Learners must read vigorously about data science everyday day and develop a habit to be updated with recent discoveries and marketing strategies. 

  1. Basic Database knowledge and SQL is a must

It is important for a learner to understand that data doesn’t magically appear in the form of tables. Usually, beginners should start with gaining knowledge about machine learning by using data in the form of CSV, however, this is just the tip of the iceberg. In order to build comprehensive data analytics, students must learn SQL as it is the most basic skill for a data science professional. 

Gaining knowledge of data storage techniques along with the fundamentals of big data will prove advantageous in a student’s career development primarily because this is the most coveted skill in today’s industry-driven market. 

  1. Right guidance is essential

Last but not least, finding the right guidance is essential for pursuing a career in data science. Data Science and machine learning, data engineering, and relatively a very new field, and is constantly evolving with improved techniques, hacks, and strategies. There are only a handful of people who have decrypted the challenges of this field.

There are many ways to become a data scientist and emerge as an industry-ready professional, however, the process becomes easily navigable if you seek the guidance of experienced mentors and industrial leaders. Queries such as “What are the best ways to become a data scientist?”, “ Which courses should I pursue?”, “What are the industrial risks?”, often perturb students. Hence they should make wise decisions about career counseling services and the degree of experienced mentorship offered at their desired educational institution. 
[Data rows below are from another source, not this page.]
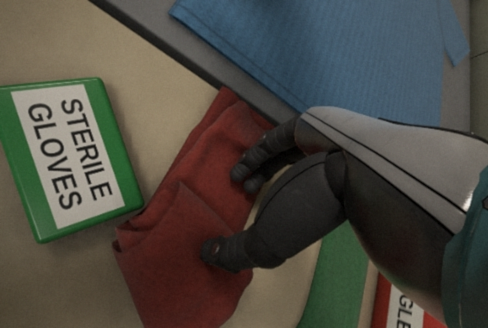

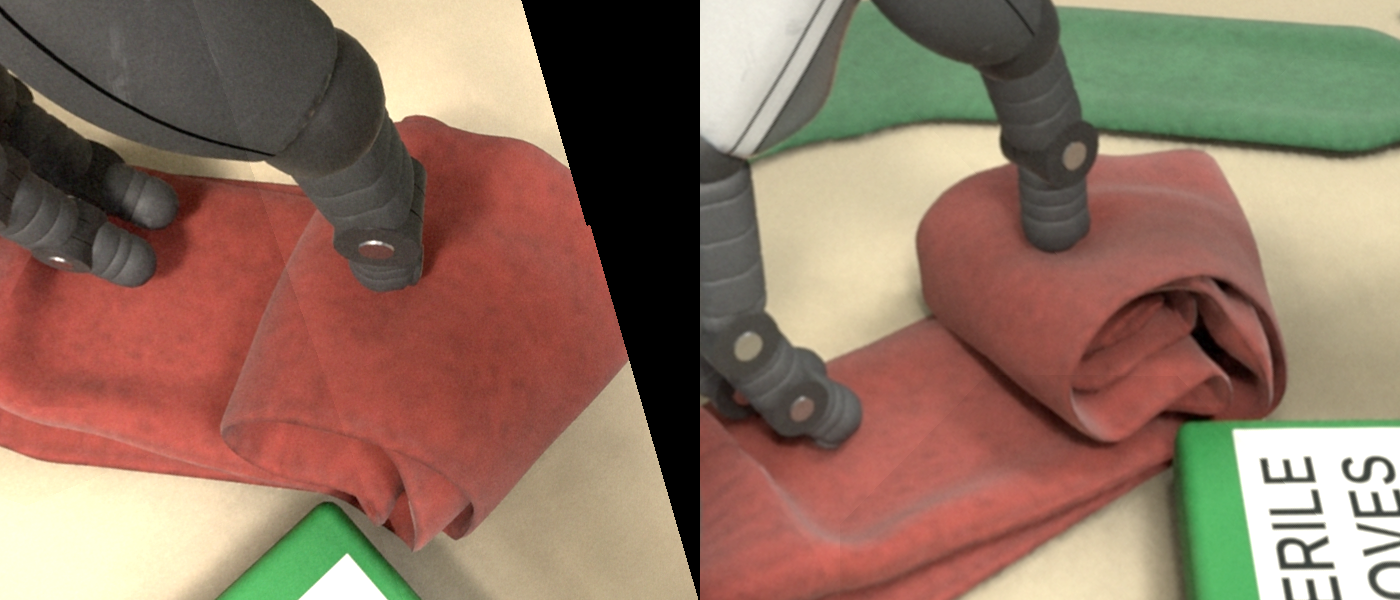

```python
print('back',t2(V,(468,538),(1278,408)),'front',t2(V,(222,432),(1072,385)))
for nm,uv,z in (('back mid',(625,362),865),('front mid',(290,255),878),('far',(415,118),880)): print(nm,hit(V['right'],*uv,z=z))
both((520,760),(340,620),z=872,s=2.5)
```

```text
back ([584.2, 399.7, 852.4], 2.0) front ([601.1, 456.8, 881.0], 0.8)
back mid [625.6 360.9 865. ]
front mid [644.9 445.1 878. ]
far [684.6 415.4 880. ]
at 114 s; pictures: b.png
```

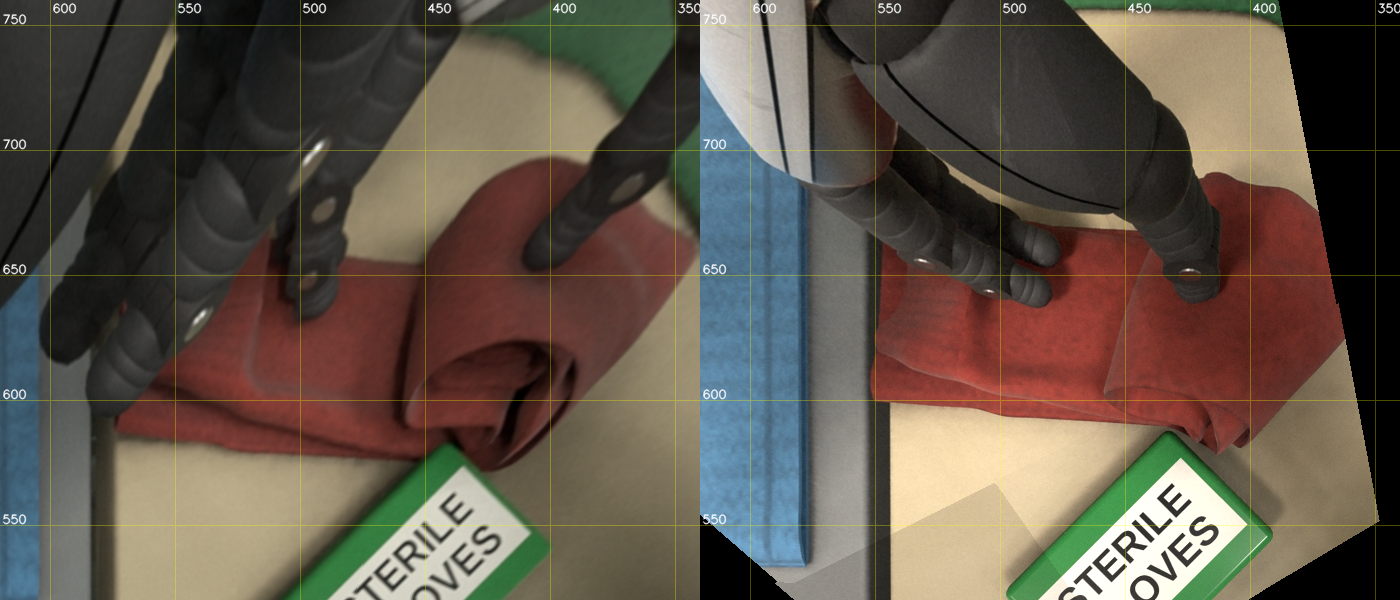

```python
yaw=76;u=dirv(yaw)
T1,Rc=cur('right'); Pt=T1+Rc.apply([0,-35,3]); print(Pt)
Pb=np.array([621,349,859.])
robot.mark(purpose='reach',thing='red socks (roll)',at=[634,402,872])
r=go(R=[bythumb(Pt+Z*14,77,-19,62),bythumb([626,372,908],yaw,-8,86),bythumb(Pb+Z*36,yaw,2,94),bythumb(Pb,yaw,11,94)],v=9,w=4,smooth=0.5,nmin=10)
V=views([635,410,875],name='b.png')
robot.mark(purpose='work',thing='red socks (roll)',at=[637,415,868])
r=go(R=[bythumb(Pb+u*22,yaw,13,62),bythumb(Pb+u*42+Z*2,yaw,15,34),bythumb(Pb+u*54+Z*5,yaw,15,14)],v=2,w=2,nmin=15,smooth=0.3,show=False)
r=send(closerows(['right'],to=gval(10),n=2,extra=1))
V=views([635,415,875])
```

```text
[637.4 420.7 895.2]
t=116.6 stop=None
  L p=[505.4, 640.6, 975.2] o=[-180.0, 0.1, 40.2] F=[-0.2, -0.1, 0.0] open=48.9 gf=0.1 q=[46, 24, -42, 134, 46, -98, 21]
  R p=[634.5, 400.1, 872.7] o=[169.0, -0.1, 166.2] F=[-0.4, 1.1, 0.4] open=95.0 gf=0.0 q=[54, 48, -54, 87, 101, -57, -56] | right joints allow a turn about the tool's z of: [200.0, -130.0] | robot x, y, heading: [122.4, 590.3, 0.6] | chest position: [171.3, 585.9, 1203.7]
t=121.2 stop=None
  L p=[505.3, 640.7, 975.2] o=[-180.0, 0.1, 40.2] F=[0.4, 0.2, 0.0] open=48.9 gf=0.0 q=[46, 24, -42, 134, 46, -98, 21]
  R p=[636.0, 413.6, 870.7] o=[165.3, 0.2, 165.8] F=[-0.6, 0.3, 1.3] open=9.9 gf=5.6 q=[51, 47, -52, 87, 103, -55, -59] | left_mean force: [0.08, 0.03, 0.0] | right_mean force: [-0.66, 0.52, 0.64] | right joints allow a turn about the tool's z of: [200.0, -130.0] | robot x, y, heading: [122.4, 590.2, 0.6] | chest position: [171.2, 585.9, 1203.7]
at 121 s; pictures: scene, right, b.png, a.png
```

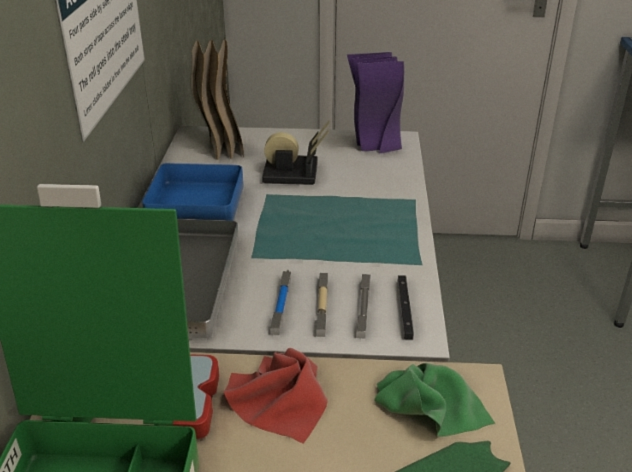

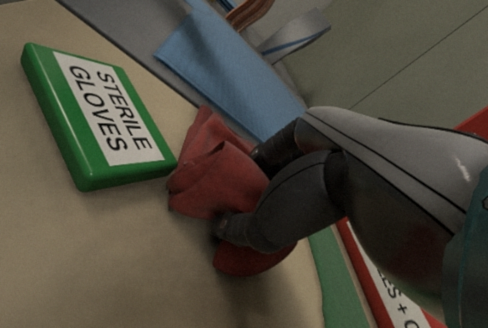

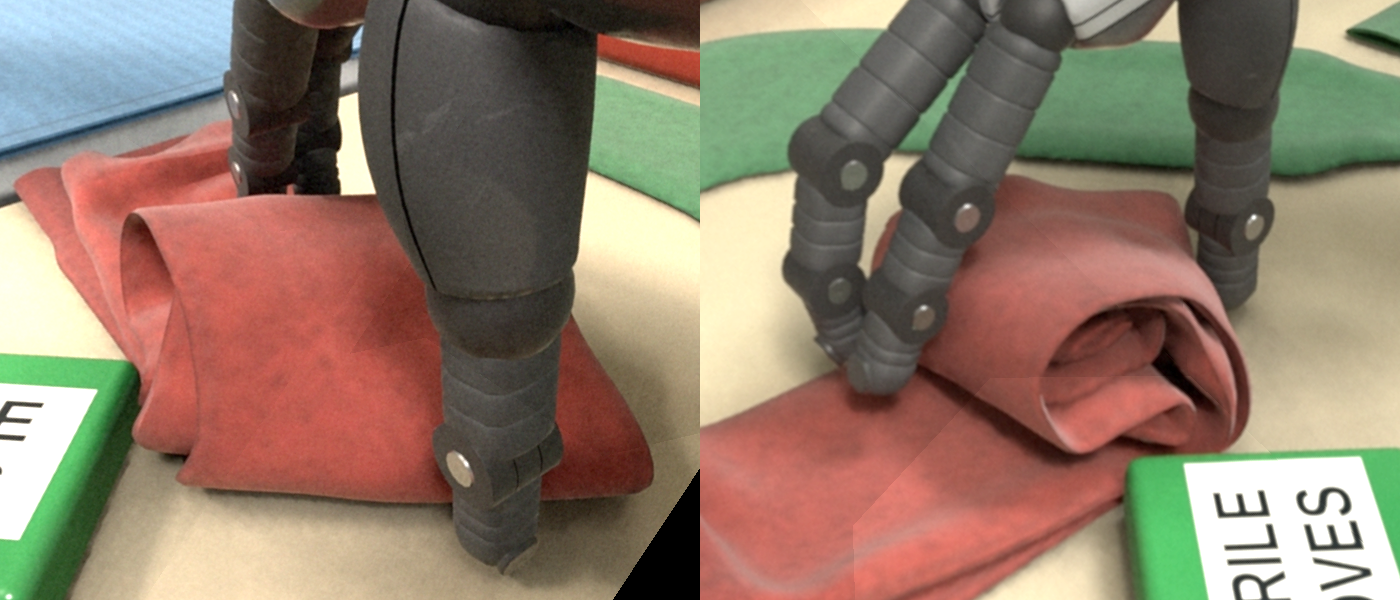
However, the problem is that not everybody can get access to these expert mentors. That’s why the unique career counseling services offered at SRMUH provide a 1:1 mentorship program where the mentors get in touch with learners and build a customized learning path that suits their career needs! 

The demand for data science across industries is constantly growing as there are several employers who are investing significant time and money in data scientists. Hence, taking the right steps through informed decisions can lead to exponential growth.